Потом, обтерев его спиртом и накрыв простыней, она ложилась рядом с ним на кровать, и он высовывал смуглую руку, и дотрагивался до нее, и говорил: «Ты женщина из женщин, Пилар». И для него это уже была шутка, потому что шутить по-настоящему он не умел; потом он засыпал, как всегда после боя, а она лежала рядом, держа его руку в своих, и прислушивалась к его дыханию.
Он часто пугался во сне, и она чувствовала, как его пальцы тесней сжимают ее руку, и видела капли пота, выступавшие у него на лбу, и, если он просыпался, она говорила: «Ничего, ничего», — и он снова засыпал. Пять лет она прожила с ним и никогда ему не изменяла, то есть почти никогда, а когда его схоронили, она сошлась с Пабло, который водил под уздцы лошадей пикадоров на арене и сам был как бык, вроде тех, на которых Финито положил всю свою жизнь. Но бычья сила, как и бычья храбрость, держится недолго, теперь она узнала это, да и что вообще долго держится на свете? Я держусь, подумала она. Да, я держусь долго. Но кому это нужно?
— Мария, — сказала она. — Надо смотреть, что делаешь. Для чего тебе огонь — сварить ужин или сжечь целый город?

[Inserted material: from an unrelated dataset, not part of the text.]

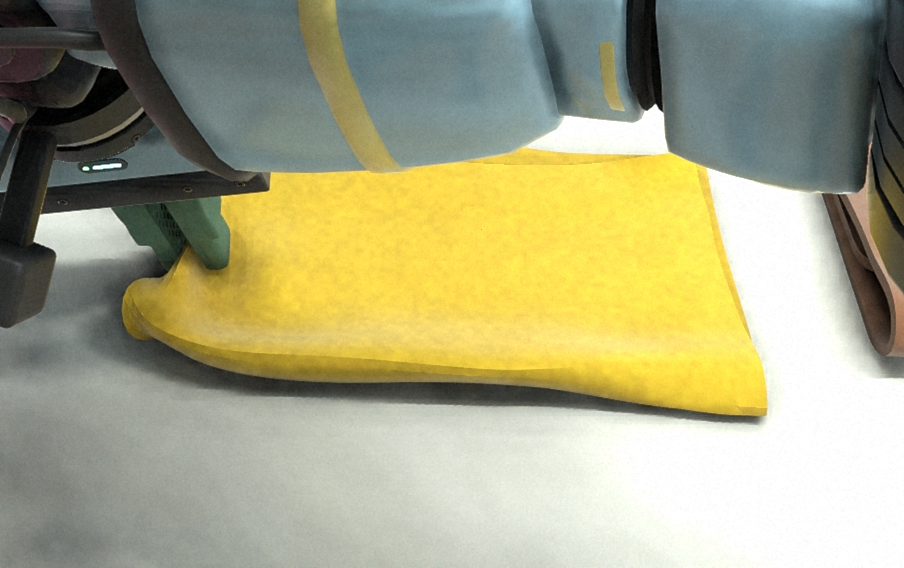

И тут у входа в пещеру показался цыган. Он весь был засыпан снегом и, остановившись у входа с карабином в руке, принялся топать ногами, сбивая снег.
Роберт Джордан встал и пошел ему навстречу.
— Ну, что? — спросил он цыгана.
— На большом мосту смена каждые шесть часов, по два человека, — сказал цыган. — В домике дорожного мастера восемь рядовых и капрал. Вот тебе твой хронометр.
— А на лесопилке?
— Это тебе старик скажет. Он наблюдает за дорогой, ему и лесопилку видно.
— А что на дороге? — спросил Роберт Джордан.
— Движение такое же, как всегда, — сказал цыган. — Ничего необыкновенного нет. Несколько машин, вот и все.
У цыгана был замерзший вид, его темное лицо скривилось от холода, руки покраснели. Не входя в пещеру, он снял свою куртку и встряхнул ее.
— Я дождался смены караула, — сказал он. — Смена была в двенадцать и потом в шесть. Долго все- таки. Не хотел бы я служить в этой армии.